Transparency in government was recognised as such a key element to the preservation of freedom and democracy that the United Nations General Assembly, in its very first session in 1946, adopted Resolution 59 (I), which opens by stating “Freedom of Information is a fundamental human right and is the touchstone of all the freedoms to which the United Nations is consecrated.”
That profound sentiment continues to be reaffirmed decades later, as when the UN Special Rapporteur on Freedom of Opinion and Expression stated in his 1995 report to the UN Commission on Human Rights, “Freedom will be bereft of all effectiveness if the people have no access to information. Access to information is basic to the democratic way of life. The tendency to withhold information from the people
at large is therefore to be
strongly checked.”
One of the principal tools to support these ends is freedom of information legislation. Such laws give people the right to any official information unless the government or public authority can show that disclosure would cause real harm to essential interests such as defence, security, law enforcement or privacy. Freedom of information legislation permits citizens to exercise some control over their government and to scrutinise its actions, thus providing a safeguard against corruption and abuse of power.

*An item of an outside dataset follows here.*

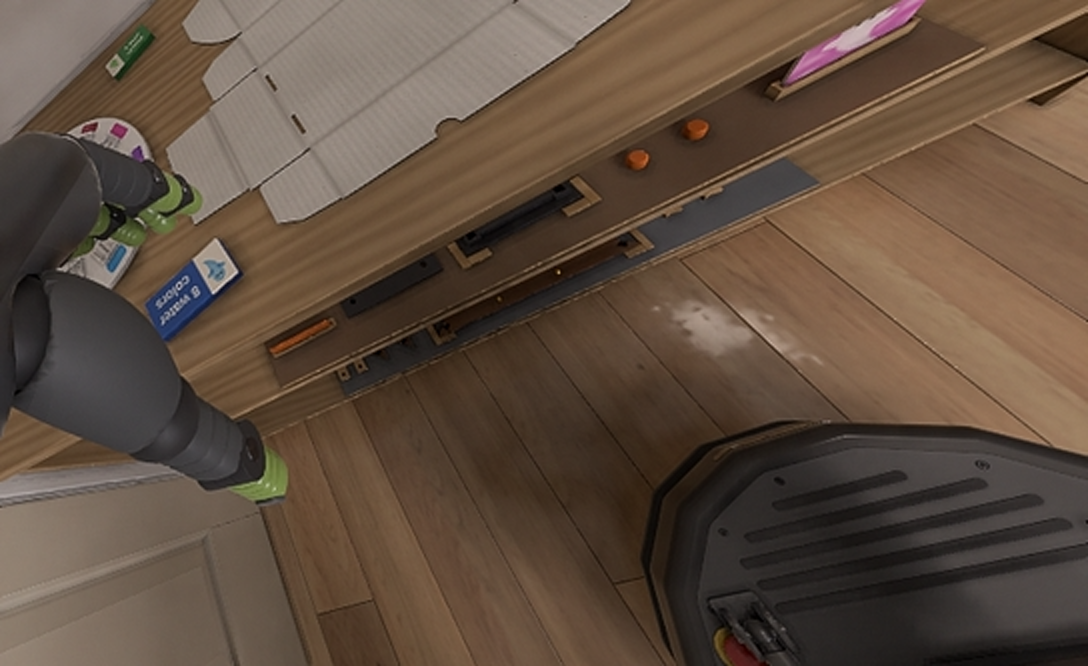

Only where effective freedom of information laws exist can open government truly be possible, and only in such nations can there be a fully functioning democracy that protects the citizenry from arbitrary and unjust government action.
In the name of upholding democracy and advancing human rights, churches of Scientology have for many years vigorously advocated freedom of information, and have played a key role in helping to bring about such legislation in many parts of the world. The reasoning is simple enough:
In 1951, L. Ron Hubbard, the founder of the Scientology religion, wrote that, “It will be seen that the democratic area... postulates a belief in the goodness of men and the good sense of men in council. It postulates the belief that men should be free to decide things for themselves. It outlaws tyranny as undesirable, and relegates government to the service of the group rather than the group to the service of the government.”